So you see asking for help as another factor in becoming a successful entrepreneur?
Exactly. You have to know how to delegate. Some of the best CEO’s and some of the people I admire, know how to delegate. People think “this is my baby, I have to know how to do everything.” But that’s not true. You have to know when to ask for help. You have to know when to ask others for help when something is not your strength.
I know you said you don’t have a degree, but a lot of people think you need a Master’s degree to start a business. Do you think there is a minimum background you need to start your own business?
I think the best way to decide the minimum education and background you need for what you want to do, is to look into the backgrounds of people who inspire you. The people who inspire me the most don’t have a formal educational background. That doesn’t mean I don’t value education. It just means that it’s not always necessary to succeed. I think what you need is mainly experience. Put yourself out there and learn about how to do things. Learn what makes other successful. Maybe in some fields a formal education is beneficial, but you need to be more creative than anything. Education helps and can open doors for you, but so can being humble and asking people for help.
What sacrifices have you had to make to become successful?
The main thing is time. When you open your own business, you have to accept that your time is no longer yours to do with what you want. As a mom, I have to sacrifice quality time with my child. I still spend time with her, but during the day, I have to say “I have to make phone calls now, or do administrative work.” But after my child goes to bed, I am still up working. But that’s part of being an entrepreneur. I even work weekends. My goal is to take off at least Sunday! I try to have a balance, but that is one of the hardest things to work on. I start my day at 5:30am every day and work until my child gets up, then feed her breakfast, then work again until 5pm. Once my child is back in bed at night, I am back to work, sometimes straight until midnight. It can affect your personal relationships. Sometimes it can affect marriages, at least if your spouse is not supportive and understanding. People just have to understand, until your business starts supporting itself, your time is not your own. I have learned that you can’t always focus on the long term plan, because you have to learn to focus on one day at a time. If you take care of the tasks at hand today, the future goals will come. But all that takes time.

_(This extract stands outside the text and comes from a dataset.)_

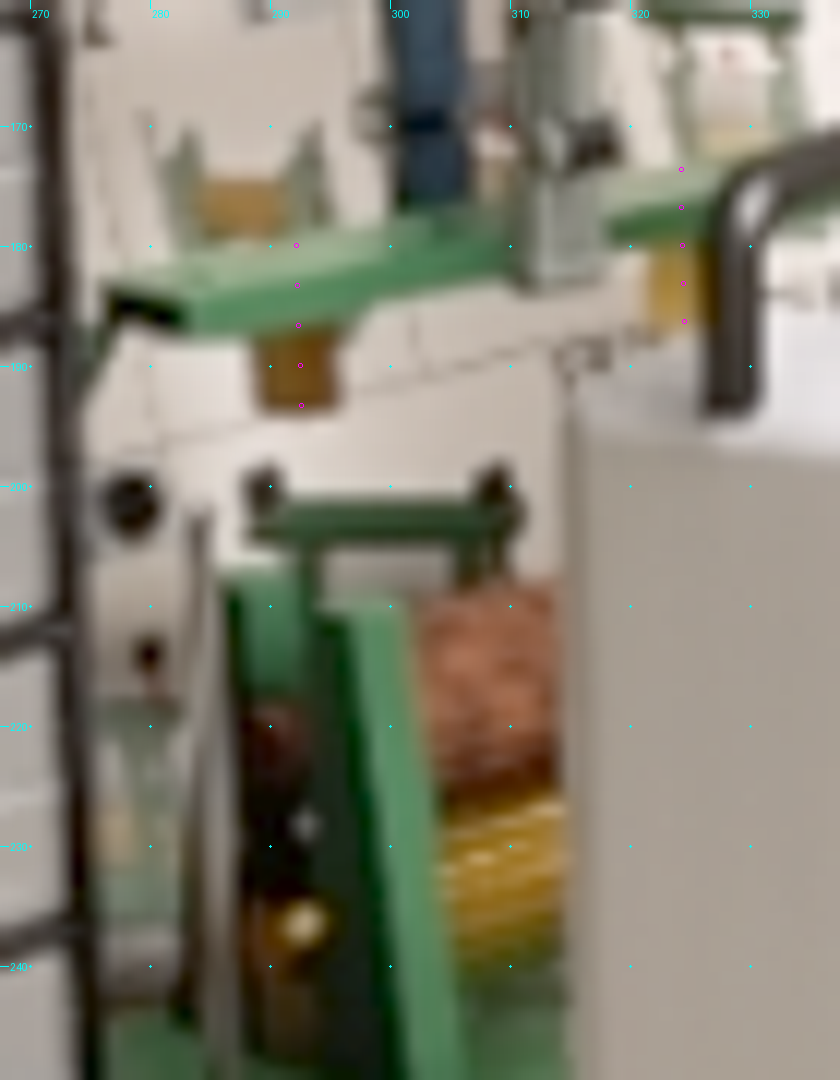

So would you advise new entrepreneurs to focus on the short term or the long term goals?
I definitely think you should have two sets of goals. But you need to focus on the short term goals. If you focus on the tasks at hand, the long term goals will come. When you are so busy seeing the future, you can lose sight of the current focus.
How do you define success?
I think everyone needs to go through a low point to learn what you value. What I valued two years ago is not the same today. Success is a personal thing to me. It’s showing my daughter than I did something good. I supported her; I gave back to the world. I was not a greedy person or a deceitful person. Money is not success. Money is nice, but it is not my motivation. The main thing is to know that I put a great product out there and someone says “That’s a great company to deal with!” That’s truly success to me.
If you had unlimited funding tomorrow what would you do differently today?
I would take some of the burdens off of my mom. She is getting older, and I would like to take some of the pressure off her. The next thing I would do is add advertising. I take a lot of time to generate leads on the phone and with social media. I would definitely add the advertising to take off some of the burdens and pressures of time.
Who do you admire?
One of the people I admire most is Sir Richard Branson. As a business person, I think he’s truly and incredibly compassionate. He puts himself into it the whole Virgin philosophy – he “walks the talk.” I think it’s easy to throw money at something and pay someone else to do it. But he throws himself into his business, and I admire that greatly. It’s a wonderful thing to actually get out there and be involved yourself. Sir Richard Branson definitely does that.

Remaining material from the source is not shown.